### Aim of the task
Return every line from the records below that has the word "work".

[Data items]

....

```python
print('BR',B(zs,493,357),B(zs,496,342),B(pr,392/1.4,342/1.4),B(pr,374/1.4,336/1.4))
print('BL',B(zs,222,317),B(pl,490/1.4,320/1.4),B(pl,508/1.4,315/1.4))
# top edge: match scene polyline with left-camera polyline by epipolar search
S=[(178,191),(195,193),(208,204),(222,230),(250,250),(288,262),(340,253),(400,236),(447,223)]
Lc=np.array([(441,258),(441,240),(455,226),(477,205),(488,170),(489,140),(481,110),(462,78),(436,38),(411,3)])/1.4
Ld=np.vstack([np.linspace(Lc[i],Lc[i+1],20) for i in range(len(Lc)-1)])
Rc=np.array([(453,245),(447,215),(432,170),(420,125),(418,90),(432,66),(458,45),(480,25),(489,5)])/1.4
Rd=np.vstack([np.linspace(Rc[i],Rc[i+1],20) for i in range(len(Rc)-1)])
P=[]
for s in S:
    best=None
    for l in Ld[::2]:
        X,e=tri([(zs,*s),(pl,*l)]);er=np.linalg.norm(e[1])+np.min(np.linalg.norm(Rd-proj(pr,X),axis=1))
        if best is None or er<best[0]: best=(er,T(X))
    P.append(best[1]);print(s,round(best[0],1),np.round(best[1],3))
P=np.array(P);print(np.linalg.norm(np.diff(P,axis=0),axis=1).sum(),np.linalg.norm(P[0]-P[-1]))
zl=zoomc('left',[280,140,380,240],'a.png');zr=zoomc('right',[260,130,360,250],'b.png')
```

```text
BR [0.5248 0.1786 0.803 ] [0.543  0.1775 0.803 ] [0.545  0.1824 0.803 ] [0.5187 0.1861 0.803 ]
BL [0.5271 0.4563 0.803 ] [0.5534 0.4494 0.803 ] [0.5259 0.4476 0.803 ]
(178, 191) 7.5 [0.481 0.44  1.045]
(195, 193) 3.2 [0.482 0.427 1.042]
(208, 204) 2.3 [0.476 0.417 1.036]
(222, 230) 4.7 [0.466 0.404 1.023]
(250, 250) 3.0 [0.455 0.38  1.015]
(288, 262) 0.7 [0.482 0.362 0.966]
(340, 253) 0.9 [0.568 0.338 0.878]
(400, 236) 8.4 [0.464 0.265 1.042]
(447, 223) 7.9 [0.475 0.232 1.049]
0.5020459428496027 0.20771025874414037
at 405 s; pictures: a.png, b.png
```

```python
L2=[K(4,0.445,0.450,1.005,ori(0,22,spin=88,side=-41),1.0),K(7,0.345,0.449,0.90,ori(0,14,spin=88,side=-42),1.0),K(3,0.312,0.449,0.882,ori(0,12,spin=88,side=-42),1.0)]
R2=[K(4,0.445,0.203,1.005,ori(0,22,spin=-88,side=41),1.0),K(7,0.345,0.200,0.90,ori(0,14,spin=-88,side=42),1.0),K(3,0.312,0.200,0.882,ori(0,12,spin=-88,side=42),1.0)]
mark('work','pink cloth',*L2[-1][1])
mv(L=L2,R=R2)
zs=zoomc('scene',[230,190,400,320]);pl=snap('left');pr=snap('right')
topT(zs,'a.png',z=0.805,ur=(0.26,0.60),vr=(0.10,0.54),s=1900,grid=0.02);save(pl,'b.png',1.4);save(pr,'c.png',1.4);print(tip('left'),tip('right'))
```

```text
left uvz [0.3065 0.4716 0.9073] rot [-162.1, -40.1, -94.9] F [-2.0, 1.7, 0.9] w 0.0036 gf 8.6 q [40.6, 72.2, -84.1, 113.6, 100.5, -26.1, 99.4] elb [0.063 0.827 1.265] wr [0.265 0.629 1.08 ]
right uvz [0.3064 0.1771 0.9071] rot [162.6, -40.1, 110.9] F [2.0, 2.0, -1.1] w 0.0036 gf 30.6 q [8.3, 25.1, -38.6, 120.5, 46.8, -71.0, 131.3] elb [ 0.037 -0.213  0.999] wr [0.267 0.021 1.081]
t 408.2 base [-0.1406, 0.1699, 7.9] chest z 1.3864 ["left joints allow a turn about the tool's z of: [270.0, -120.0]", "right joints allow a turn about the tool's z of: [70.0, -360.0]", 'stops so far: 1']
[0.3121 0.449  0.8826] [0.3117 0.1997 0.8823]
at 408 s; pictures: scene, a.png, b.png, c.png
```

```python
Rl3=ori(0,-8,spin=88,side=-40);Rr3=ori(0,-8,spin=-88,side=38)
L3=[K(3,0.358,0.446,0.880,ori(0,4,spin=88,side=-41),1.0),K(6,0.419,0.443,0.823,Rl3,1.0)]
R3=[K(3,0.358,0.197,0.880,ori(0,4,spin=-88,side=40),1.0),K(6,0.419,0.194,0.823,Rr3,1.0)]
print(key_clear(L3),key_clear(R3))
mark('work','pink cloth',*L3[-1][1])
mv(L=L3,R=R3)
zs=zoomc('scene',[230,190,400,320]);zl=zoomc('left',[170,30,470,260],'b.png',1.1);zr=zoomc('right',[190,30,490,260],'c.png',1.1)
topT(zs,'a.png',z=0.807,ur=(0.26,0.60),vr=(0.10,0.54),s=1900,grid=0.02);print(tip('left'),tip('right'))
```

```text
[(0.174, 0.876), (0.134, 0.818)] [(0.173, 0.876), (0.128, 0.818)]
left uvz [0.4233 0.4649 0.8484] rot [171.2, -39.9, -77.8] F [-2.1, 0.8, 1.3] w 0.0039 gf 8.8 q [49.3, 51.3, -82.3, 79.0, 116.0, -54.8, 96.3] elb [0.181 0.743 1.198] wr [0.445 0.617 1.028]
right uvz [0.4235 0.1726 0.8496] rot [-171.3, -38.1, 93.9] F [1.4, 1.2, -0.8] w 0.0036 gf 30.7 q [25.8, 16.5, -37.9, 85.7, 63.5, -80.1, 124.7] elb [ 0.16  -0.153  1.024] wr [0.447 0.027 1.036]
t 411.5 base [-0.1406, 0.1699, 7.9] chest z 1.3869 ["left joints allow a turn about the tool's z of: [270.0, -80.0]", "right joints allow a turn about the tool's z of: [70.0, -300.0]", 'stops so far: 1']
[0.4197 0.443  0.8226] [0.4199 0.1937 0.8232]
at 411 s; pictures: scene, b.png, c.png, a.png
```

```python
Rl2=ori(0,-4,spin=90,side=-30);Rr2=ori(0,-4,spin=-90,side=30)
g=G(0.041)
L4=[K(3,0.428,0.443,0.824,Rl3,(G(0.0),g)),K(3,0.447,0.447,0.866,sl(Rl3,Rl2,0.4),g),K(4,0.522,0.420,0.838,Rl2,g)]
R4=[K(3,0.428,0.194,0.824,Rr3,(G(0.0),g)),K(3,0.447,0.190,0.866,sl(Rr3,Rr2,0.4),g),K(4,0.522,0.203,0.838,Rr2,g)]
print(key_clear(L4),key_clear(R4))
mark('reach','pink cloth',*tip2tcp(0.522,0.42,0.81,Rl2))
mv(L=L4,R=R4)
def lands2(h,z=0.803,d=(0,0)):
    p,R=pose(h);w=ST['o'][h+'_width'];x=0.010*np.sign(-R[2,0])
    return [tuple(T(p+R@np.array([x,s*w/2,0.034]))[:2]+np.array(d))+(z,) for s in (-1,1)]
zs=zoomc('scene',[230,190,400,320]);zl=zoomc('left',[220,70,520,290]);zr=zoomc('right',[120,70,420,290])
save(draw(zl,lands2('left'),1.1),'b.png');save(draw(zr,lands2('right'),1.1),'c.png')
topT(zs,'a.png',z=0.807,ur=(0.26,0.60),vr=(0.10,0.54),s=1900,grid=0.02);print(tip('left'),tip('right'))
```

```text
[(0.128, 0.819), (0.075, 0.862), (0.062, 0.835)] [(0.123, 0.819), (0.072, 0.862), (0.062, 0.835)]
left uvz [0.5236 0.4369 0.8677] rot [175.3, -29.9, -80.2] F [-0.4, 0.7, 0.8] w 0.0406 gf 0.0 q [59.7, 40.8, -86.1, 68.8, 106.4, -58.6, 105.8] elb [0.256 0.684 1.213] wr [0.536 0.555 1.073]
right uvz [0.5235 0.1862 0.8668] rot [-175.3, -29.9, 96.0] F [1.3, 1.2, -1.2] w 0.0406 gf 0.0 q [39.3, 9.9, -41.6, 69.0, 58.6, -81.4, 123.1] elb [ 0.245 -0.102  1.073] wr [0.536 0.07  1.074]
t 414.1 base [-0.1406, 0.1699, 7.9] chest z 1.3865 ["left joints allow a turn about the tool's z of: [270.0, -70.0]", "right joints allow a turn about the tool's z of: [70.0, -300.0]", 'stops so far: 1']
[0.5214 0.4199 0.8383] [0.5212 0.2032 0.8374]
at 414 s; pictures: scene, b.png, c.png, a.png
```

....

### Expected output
mark('work','pink cloth',*L2[-1][1])
mark('work','pink cloth',*L3[-1][1])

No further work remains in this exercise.